After Todd Haynes’s The Velvet Underground

Yea, and I rise—

no grapes,

no gripes—

each breath an act of love.

Blacula (1972). Rocky Horror (1975). El Planeta (2021).

To our list, add Lou, too — his story eerily lesson-like, and relates —

though different, certainly, in its affect.

Gay nightclub noise bands formed

to silence Lou’s committee in head.

Enter John Cale, ex-Welshman

Radio tuned to foreign broadcast.

Out pops

“European Son.”

Artists escape to

New York at midcentury’s end.

42nd Street

Andy’s Film School

60s culture.

15-20 movie houses:

Here comes

new channels.

Here comes

LaMonte Young.

Very high spiritual states.

Long sustained tones.

Study of drone.

And along comes

Lou’s Syracuse buddy

Delmore Schwartz.

Add, too,

Jack Smith, Tony Conrad.

The drone of Western capitalism:

By Dream Syndicate Dazzled

By Dream We Dream

PS I LOVE YOU

To catch an evening screening of you, I hike downtown.

Seeming Lovers

ahead of me.

The Lovers

sit side by side

whispering in the dark.

“‘Tis my new favorite movie!” I tell myself:

made with masks all the more thrilling.

Plants kick in and

I relax,

Chasing happiness by my side.

Saturday February 6, 2021

Trance-script fed back to the cyber-subject becomes like Tom Phillips’s A Humument: heavily redacted. Synchronicities appear each day pointing ambiguously toward both hope and fear — reality a kind of “waking-dream” therapy. Selection of hopeful passages rather than fearful ones: that’s the task each round, each turn-based move, made easier when we remember that the latter are sweet nuthins. Lou sings it and the subject listens.

that

which

he

hid

reveal I

writes Phillips across his book’s frontispiece. Parquet Courts sings of being “in the chaos dimension / Trapped in a brutal invention.” We don’t want that, do we? So imagine it differently.

Sunday November 12, 2017

Yesterday began with the rescue of Lou Reed’s Street Hassle and Steven Halpern’s Spectrum Suite, both of which turned up on vinyl mid-morning amid Mantovanian dreck in the bins at Goodwill. Afterwards, I drove to campus, my Horatian Ode derailed by mere rhetoric, the literary at odds with the fast-paced commercial. History as the text’s intertext, Trump’s America oozing into every moment of one’s embodiment in the present. Poet and fiction-writer friends read from their work. Pink light, concentrated into single beam. As day approached evening, the sky erupted into radioactive pink against an ever-deepening blue. Not too much more, too much more. Murky, kudzu-clothed shadow-trees hung over me, filling me with welcome reverence. In the moments before dark I forever and ever locked eyes in what I interpreted as a show of mutual respect with a cat in my neighborhood. The magic around me prepares to repeat itself for another season. I find meaning in this, the world’s parts become rhyme, no matter the slant. The day shapes what I write, and what I write shapes the day. What of the film version of Jack Kerouac’s Big Sur?

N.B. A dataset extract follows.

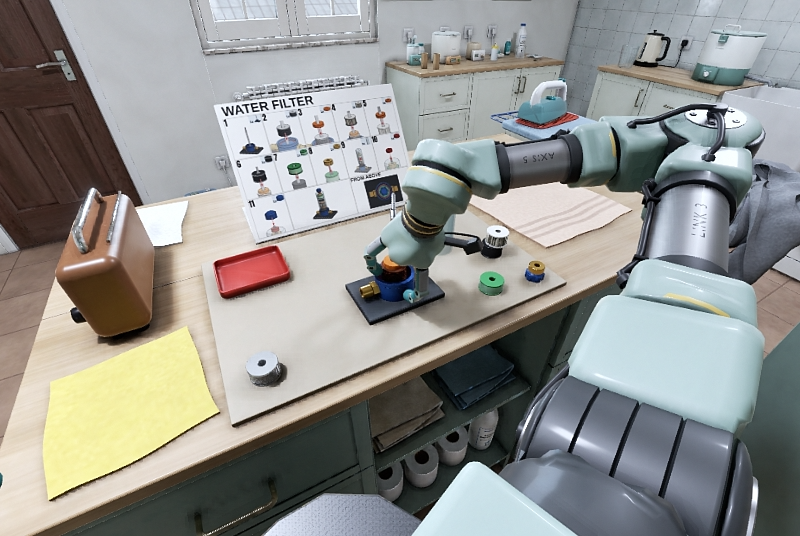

A loving assemblage of voices and impressions. What can be heard, though, when we go inward? No gurgling creek. Beatniks launch out on a weed-and-alcohol-fueled weekend romp. Kerouac’s alcoholism was the snake he invented to keep him from his own creation. To stave off death, he frames experience as the passage of a soul through its seasons. The postwar subject suffers its alienation from others via words. Whereas today’s suffers soul-death as perpetual contingent labor. Reality steals away from us our powers, our capacities, our faculties. One’s wit is applied to standardized drool, in a stalemate of crossed purposes: meum and tuum. Barely sensate, the one risks becoming by the other crushed underfoot. One must defend oneself, rise up, demand more.